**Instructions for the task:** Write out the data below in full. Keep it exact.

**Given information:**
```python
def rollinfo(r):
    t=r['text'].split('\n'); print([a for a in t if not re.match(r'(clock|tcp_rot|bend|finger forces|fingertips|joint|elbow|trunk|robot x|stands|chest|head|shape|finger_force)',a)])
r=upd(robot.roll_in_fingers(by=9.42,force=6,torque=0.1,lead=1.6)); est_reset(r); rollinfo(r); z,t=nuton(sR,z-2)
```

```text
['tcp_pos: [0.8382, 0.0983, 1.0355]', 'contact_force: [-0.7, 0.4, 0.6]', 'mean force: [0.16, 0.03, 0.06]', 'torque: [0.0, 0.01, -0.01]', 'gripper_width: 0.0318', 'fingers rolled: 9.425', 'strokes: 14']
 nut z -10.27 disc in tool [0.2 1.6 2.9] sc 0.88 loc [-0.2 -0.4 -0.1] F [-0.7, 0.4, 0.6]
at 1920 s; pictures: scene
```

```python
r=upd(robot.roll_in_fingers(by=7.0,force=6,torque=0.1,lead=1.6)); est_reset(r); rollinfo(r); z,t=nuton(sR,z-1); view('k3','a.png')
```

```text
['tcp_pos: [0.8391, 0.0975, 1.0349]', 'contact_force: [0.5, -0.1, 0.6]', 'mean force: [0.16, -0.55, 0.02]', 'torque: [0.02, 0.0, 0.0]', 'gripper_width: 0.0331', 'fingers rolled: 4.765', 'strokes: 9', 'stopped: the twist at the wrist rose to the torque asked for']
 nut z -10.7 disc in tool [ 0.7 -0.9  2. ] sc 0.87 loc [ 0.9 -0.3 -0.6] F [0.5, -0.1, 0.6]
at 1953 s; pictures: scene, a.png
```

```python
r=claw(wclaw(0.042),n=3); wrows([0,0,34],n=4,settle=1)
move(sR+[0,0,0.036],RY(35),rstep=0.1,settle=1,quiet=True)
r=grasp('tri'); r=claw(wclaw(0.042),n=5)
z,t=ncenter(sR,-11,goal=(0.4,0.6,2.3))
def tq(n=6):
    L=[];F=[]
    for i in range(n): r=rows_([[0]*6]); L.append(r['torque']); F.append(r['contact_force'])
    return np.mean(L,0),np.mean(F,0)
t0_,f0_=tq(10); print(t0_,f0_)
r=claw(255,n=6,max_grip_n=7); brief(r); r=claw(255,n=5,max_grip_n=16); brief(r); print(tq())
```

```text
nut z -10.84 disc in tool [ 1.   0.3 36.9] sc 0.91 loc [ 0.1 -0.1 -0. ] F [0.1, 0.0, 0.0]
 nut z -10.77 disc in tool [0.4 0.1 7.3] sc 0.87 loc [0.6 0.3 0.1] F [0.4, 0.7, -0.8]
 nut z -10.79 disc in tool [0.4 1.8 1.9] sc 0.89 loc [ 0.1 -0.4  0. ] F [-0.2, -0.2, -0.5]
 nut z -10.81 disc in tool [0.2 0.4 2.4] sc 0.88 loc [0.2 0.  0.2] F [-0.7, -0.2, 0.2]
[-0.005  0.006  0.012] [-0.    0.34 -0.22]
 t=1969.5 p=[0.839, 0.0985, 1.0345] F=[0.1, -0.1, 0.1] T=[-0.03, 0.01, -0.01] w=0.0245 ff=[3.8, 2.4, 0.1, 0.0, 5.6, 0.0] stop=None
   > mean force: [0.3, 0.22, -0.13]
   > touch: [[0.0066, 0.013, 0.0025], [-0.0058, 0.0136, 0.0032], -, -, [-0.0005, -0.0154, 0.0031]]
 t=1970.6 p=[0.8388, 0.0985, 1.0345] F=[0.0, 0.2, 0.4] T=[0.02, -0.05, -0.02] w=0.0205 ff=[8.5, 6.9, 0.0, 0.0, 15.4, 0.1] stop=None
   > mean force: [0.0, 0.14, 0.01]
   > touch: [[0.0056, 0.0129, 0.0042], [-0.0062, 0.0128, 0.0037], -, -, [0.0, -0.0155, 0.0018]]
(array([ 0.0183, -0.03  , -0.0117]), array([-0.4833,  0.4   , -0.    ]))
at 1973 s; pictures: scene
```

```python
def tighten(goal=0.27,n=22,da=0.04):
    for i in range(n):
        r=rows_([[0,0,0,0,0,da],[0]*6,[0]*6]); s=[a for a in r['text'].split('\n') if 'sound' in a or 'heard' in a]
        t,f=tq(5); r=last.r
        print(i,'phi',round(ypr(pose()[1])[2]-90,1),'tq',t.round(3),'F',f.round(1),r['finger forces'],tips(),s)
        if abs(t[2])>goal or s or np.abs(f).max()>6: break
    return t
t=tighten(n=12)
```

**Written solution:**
```python
def rollinfo(r):
    t=r['text'].split('\n'); print([a for a in t if not re.match(r'(clock|tcp_rot|bend|finger forces|fingertips|joint|elbow|trunk|robot x|stands|chest|head|shape|finger_force)',a)])
r=upd(robot.roll_in_fingers(by=9.42,force=6,torque=0.1,lead=1.6)); est_reset(r); rollinfo(r); z,t=nuton(sR,z-2)
```

```text
['tcp_pos: [0.8382, 0.0983, 1.0355]', 'contact_force: [-0.7, 0.4, 0.6]', 'mean force: [0.16, 0.03, 0.06]', 'torque: [0.0, 0.01, -0.01]', 'gripper_width: 0.0318', 'fingers rolled: 9.425', 'strokes: 14']
 nut z -10.27 disc in tool [0.2 1.6 2.9] sc 0.88 loc [-0.2 -0.4 -0.1] F [-0.7, 0.4, 0.6]
at 1920 s; pictures: scene
```

```python
r=upd(robot.roll_in_fingers(by=7.0,force=6,torque=0.1,lead=1.6)); est_reset(r); rollinfo(r); z,t=nuton(sR,z-1); view('k3','a.png')
```

```text
['tcp_pos: [0.8391, 0.0975, 1.0349]', 'contact_force: [0.5, -0.1, 0.6]', 'mean force: [0.16, -0.55, 0.02]', 'torque: [0.02, 0.0, 0.0]', 'gripper_width: 0.0331', 'fingers rolled: 4.765', 'strokes: 9', 'stopped: the twist at the wrist rose to the torque asked for']
 nut z -10.7 disc in tool [ 0.7 -0.9  2. ] sc 0.87 loc [ 0.9 -0.3 -0.6] F [0.5, -0.1, 0.6]
at 1953 s; pictures: scene, a.png
```

```python
r=claw(wclaw(0.042),n=3); wrows([0,0,34],n=4,settle=1)
move(sR+[0,0,0.036],RY(35),rstep=0.1,settle=1,quiet=True)
r=grasp('tri'); r=claw(wclaw(0.042),n=5)
z,t=ncenter(sR,-11,goal=(0.4,0.6,2.3))
def tq(n=6):
    L=[];F=[]
    for i in range(n): r=rows_([[0]*6]); L.append(r['torque']); F.append(r['contact_force'])
    return np.mean(L,0),np.mean(F,0)
t0_,f0_=tq(10); print(t0_,f0_)
r=claw(255,n=6,max_grip_n=7); brief(r); r=claw(255,n=5,max_grip_n=16); brief(r); print(tq())
```

```text
nut z -10.84 disc in tool [ 1.   0.3 36.9] sc 0.91 loc [ 0.1 -0.1 -0. ] F [0.1, 0.0, 0.0]
 nut z -10.77 disc in tool [0.4 0.1 7.3] sc 0.87 loc [0.6 0.3 0.1] F [0.4, 0.7, -0.8]
 nut z -10.79 disc in tool [0.4 1.8 1.9] sc 0.89 loc [ 0.1 -0.4  0. ] F [-0.2, -0.2, -0.5]
 nut z -10.81 disc in tool [0.2 0.4 2.4] sc 0.88 loc [0.2 0.  0.2] F [-0.7, -0.2, 0.2]
[-0.005  0.006  0.012] [-0.    0.34 -0.22]
 t=1969.5 p=[0.839, 0.0985, 1.0345] F=[0.1, -0.1, 0.1] T=[-0.03, 0.01, -0.01] w=0.0245 ff=[3.8, 2.4, 0.1, 0.0, 5.6, 0.0] stop=None
   > mean force: [0.3, 0.22, -0.13]
   > touch: [[0.0066, 0.013, 0.0025], [-0.0058, 0.0136, 0.0032], -, -, [-0.0005, -0.0154, 0.0031]]
 t=1970.6 p=[0.8388, 0.0985, 1.0345] F=[0.0, 0.2, 0.4] T=[0.02, -0.05, -0.02] w=0.0205 ff=[8.5, 6.9, 0.0, 0.0, 15.4, 0.1] stop=None
   > mean force: [0.0, 0.14, 0.01]
   > touch: [[0.0056, 0.0129, 0.0042], [-0.0062, 0.0128, 0.0037], -, -, [0.0, -0.0155, 0.0018]]
(array([ 0.0183, -0.03  , -0.0117]), array([-0.4833,  0.4   , -0.    ]))
at 1973 s; pictures: scene
```

```python
def tighten(goal=0.27,n=22,da=0.04):
    for i in range(n):
        r=rows_([[0,0,0,0,0,da],[0]*6,[0]*6]); s=[a for a in r['text'].split('\n') if 'sound' in a or 'heard' in a]
        t,f=tq(5); r=last.r
        print(i,'phi',round(ypr(pose()[1])[2]-90,1),'tq',t.round(3),'F',f.round(1),r['finger forces'],tips(),s)
        if abs(t[2])>goal or s or np.abs(f).max()>6: break
    return t
t=tighten(n=12)
```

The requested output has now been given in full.